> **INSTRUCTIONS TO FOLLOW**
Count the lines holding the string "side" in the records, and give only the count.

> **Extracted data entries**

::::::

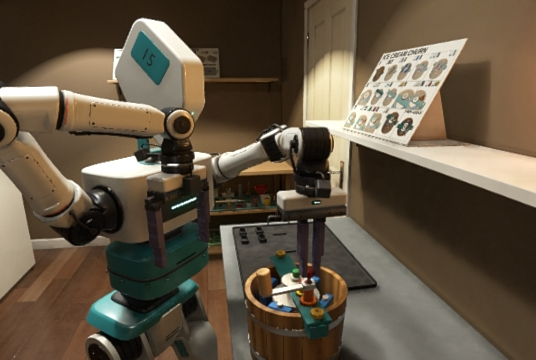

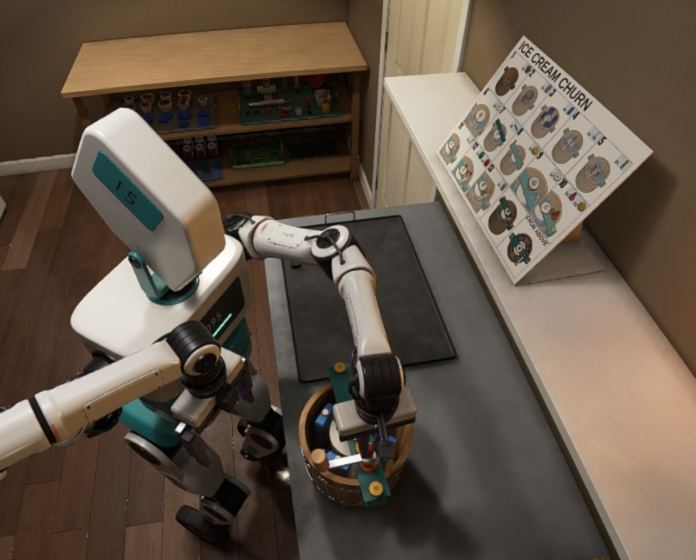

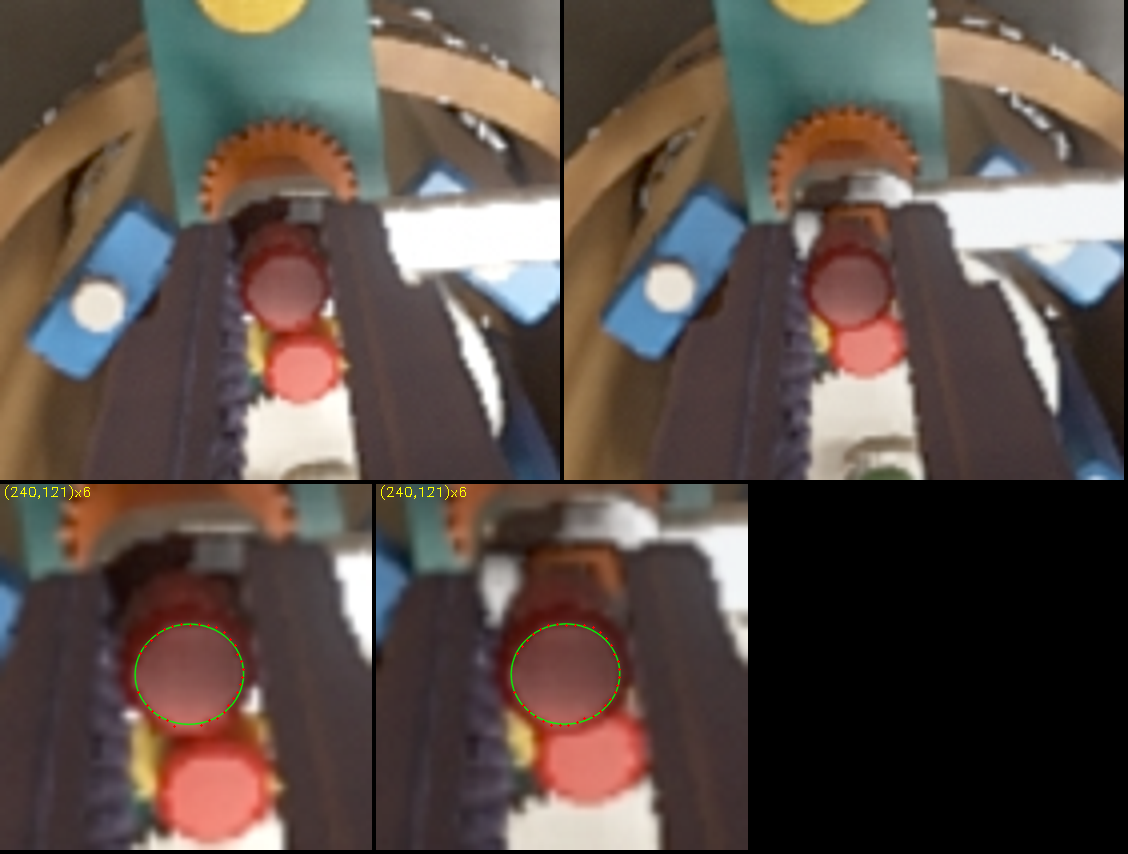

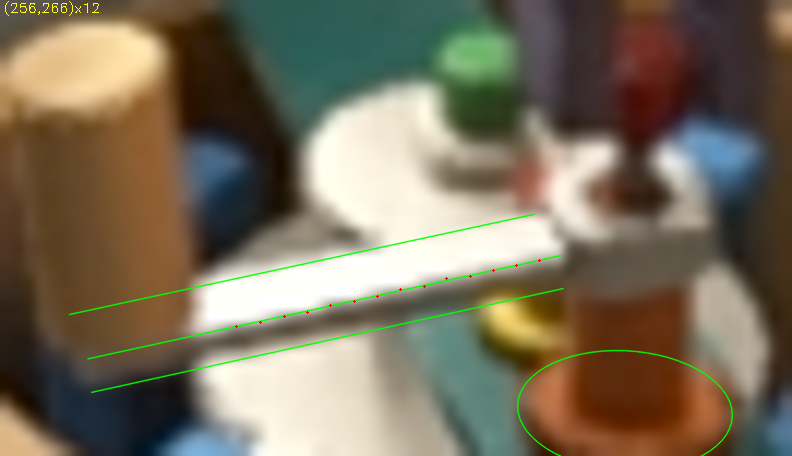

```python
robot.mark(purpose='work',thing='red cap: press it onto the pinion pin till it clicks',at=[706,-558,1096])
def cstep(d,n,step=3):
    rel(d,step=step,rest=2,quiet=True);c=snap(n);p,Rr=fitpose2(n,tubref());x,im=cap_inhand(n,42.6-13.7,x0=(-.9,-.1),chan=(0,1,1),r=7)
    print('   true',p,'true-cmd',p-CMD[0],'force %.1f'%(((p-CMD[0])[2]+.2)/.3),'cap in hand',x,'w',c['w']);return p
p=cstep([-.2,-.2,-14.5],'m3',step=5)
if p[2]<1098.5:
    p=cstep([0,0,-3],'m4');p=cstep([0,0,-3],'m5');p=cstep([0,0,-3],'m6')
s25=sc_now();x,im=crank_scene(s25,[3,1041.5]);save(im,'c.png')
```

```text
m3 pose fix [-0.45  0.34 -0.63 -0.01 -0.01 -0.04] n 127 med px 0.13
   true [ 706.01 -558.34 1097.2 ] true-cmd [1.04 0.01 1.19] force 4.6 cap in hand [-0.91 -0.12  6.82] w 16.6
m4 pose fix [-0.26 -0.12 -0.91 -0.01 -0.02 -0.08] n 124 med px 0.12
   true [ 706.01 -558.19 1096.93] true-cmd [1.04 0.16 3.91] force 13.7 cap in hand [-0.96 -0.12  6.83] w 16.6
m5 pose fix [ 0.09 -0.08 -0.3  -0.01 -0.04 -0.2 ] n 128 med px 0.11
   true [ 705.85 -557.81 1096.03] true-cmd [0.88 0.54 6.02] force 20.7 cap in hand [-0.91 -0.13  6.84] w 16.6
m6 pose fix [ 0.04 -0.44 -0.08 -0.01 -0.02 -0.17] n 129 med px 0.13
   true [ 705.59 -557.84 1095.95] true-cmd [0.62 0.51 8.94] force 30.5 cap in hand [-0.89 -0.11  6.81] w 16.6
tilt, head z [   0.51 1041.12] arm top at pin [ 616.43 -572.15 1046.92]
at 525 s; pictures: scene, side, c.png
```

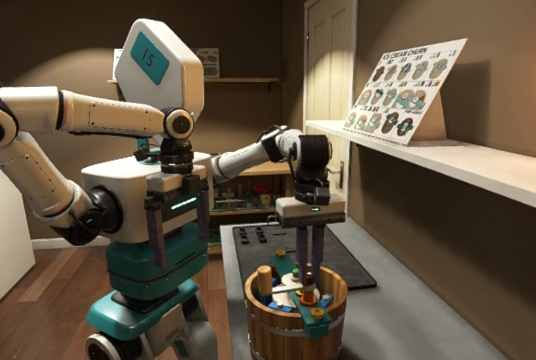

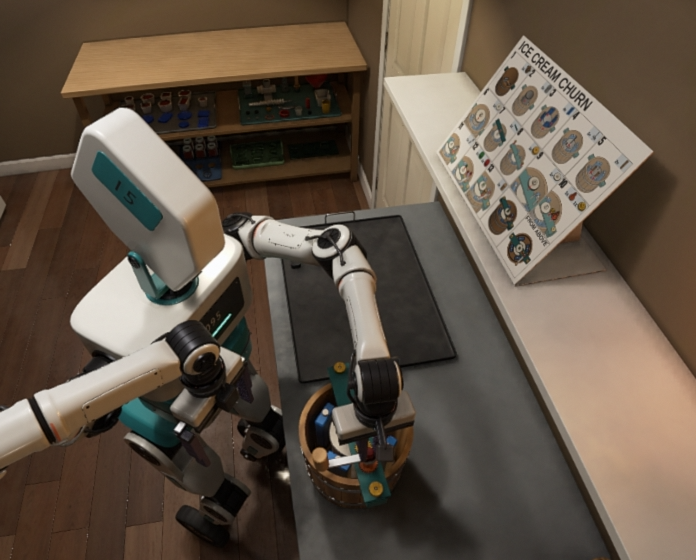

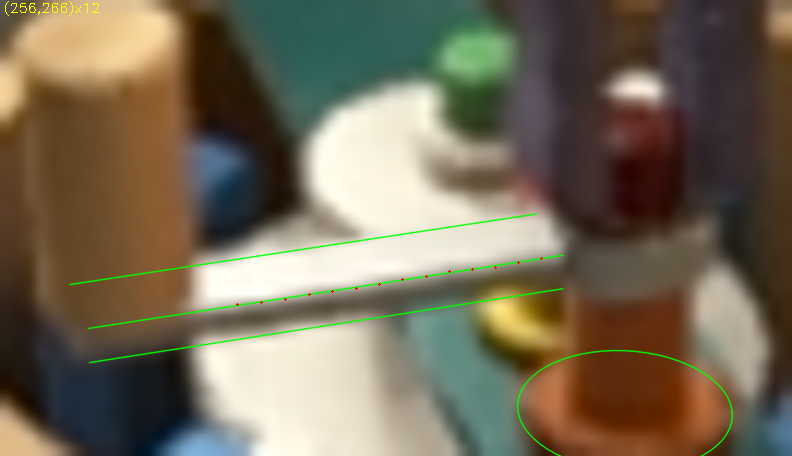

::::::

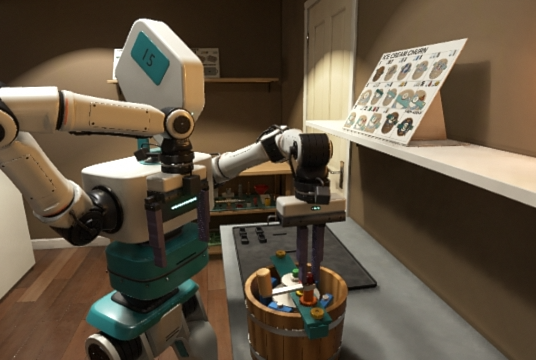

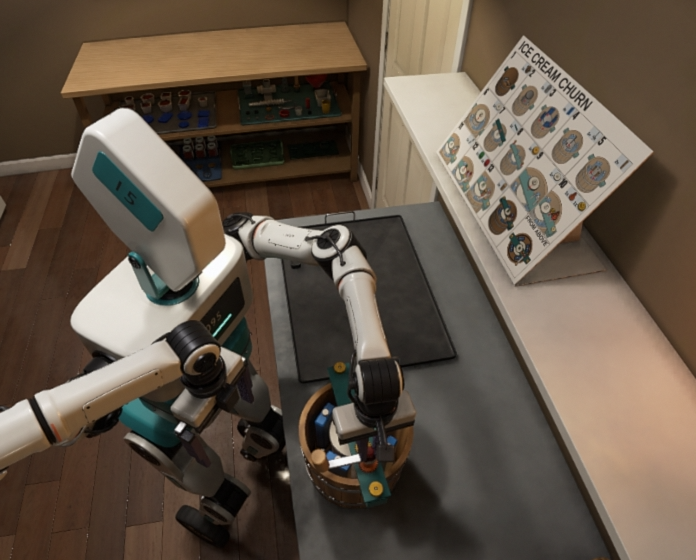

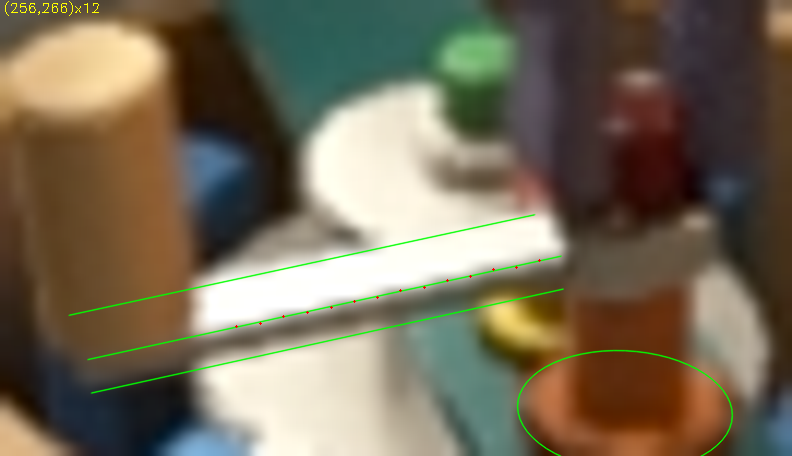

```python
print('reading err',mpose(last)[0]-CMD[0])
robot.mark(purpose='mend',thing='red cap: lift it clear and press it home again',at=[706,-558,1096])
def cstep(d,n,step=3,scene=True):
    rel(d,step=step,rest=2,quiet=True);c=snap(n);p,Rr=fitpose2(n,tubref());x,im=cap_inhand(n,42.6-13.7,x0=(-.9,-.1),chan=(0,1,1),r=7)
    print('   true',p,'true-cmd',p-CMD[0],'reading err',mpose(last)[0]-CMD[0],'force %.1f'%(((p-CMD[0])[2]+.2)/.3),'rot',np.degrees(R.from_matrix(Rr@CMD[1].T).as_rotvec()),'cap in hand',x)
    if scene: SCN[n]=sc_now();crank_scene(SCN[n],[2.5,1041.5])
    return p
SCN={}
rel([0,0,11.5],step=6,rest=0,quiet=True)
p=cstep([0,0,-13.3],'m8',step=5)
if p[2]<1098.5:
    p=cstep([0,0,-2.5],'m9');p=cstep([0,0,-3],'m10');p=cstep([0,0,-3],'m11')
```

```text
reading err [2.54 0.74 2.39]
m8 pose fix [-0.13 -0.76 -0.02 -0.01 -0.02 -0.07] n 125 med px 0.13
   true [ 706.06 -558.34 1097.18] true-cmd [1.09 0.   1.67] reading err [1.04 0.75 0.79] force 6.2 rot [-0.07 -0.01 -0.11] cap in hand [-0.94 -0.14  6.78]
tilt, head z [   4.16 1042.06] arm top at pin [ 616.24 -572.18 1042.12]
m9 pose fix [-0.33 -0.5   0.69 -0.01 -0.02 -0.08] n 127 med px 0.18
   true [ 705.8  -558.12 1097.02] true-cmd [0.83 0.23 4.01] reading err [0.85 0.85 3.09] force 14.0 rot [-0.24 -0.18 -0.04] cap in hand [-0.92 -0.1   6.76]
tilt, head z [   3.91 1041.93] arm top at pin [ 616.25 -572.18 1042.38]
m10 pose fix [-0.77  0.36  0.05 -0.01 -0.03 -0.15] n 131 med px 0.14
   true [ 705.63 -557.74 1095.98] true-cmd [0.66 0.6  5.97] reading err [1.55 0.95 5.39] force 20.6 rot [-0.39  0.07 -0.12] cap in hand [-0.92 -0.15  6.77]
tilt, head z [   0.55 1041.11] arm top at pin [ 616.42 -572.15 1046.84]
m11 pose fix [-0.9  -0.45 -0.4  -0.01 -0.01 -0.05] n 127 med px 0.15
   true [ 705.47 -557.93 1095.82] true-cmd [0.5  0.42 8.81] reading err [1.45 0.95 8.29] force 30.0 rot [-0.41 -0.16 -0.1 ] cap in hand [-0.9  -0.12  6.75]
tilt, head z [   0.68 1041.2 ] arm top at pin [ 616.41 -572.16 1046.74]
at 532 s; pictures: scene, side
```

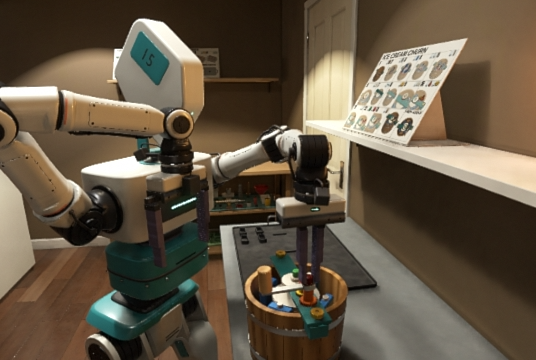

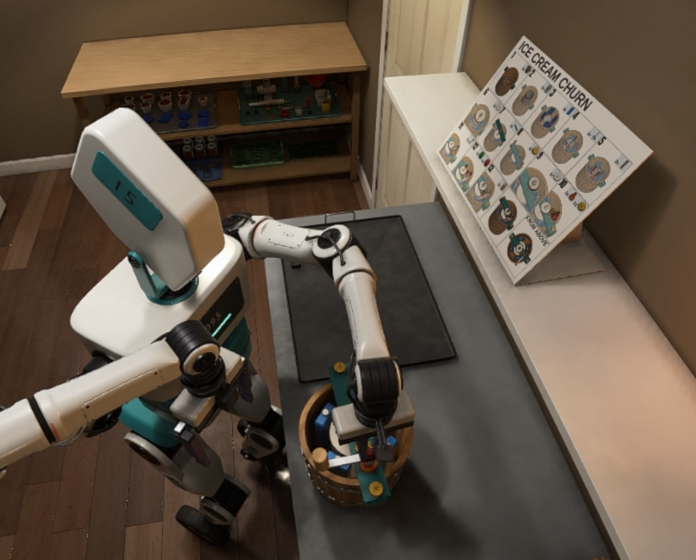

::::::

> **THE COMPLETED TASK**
2